Common Sense But Not Common Practice

Earning customer loyalty is ultimately about creating and maintaining relationships. Over 70 years ago Dale Carnegie wrote the very best book on building relationships, “How to Win Friends and Influence Others.” While the stories are too dated to be relevant for most people, the fundamentals defined by Dale Carnegie many years ago are still customer service gold today. Mr. Carnegie defined the six ways to make people like you:

  1. Become genuinely interested in other people.
  2. Smile.
  3. Remember that a person’s name is to that person the sweetest and most important sound in any language.
  4. Be a good listener. Encourage others to talk about themselves.
  5. Talk in terms of the other person’s interests.
  6. Make the other person feel important and do it sincerely.
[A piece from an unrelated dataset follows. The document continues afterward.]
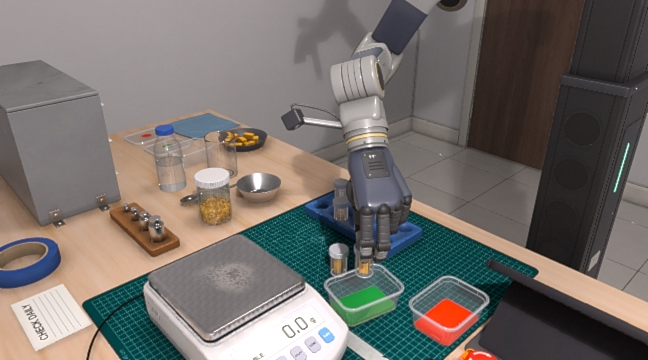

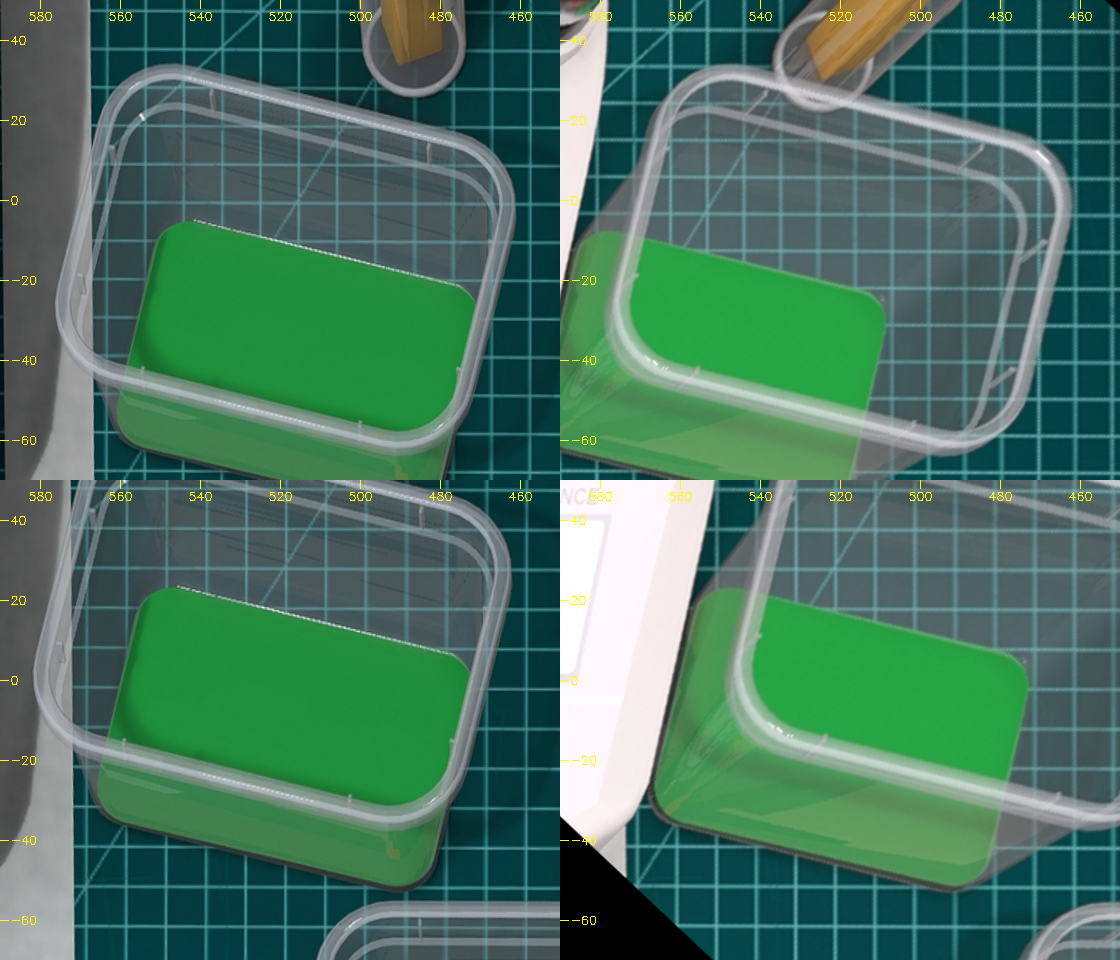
Over seventy years ago, Mr. Carnegie recommended making the other person feel important by using that person’s name. Common sense. But is it common practice? You decide. Let’s use your credit card as an example.

Be the Customer. A credit card is only a piece of plastic but it is very personal and valuable to you. Should you ever lose it, you would be panicking about identity theft or credit card fraud. When you make an in-person retail purchase, you hand a credit card with your name printed right on it to the cashier. In handing it back to you, the cashier may simply place it on the counter. To the cashier, it is simply a piece of plastic. To you, it represents money. 

Following Mr. Carnegie’s advice, all a business needs to do to win a customer is to use the customer’s name at every opportunity. Seems common sense, But is it common practice? The last five times you used your credit card, how many times did the cashier use your name in giving it back to you? Rarely, if at all. An opportunity to embrace you, as a customer, is lost.

If I were a retailer, I would make sure that the card swipe would post the customer’s name on the mini screen in front of the cashier. I’d educate every cashier to hand the card, or if the purchase was contactless, then hand the bag with the purchased items to the customer, look to the customer to establish eye contact (trust) and sincerely say with a smile, “Mr. Customer’s Name. Thank you for choosing [Name of Company]. We really appreciate it.” That small wow would make a big difference in winning the customer.

QUI QUESTIONS: What are you doing to make your customer feel important? And what are you doing to make sure it is common practice?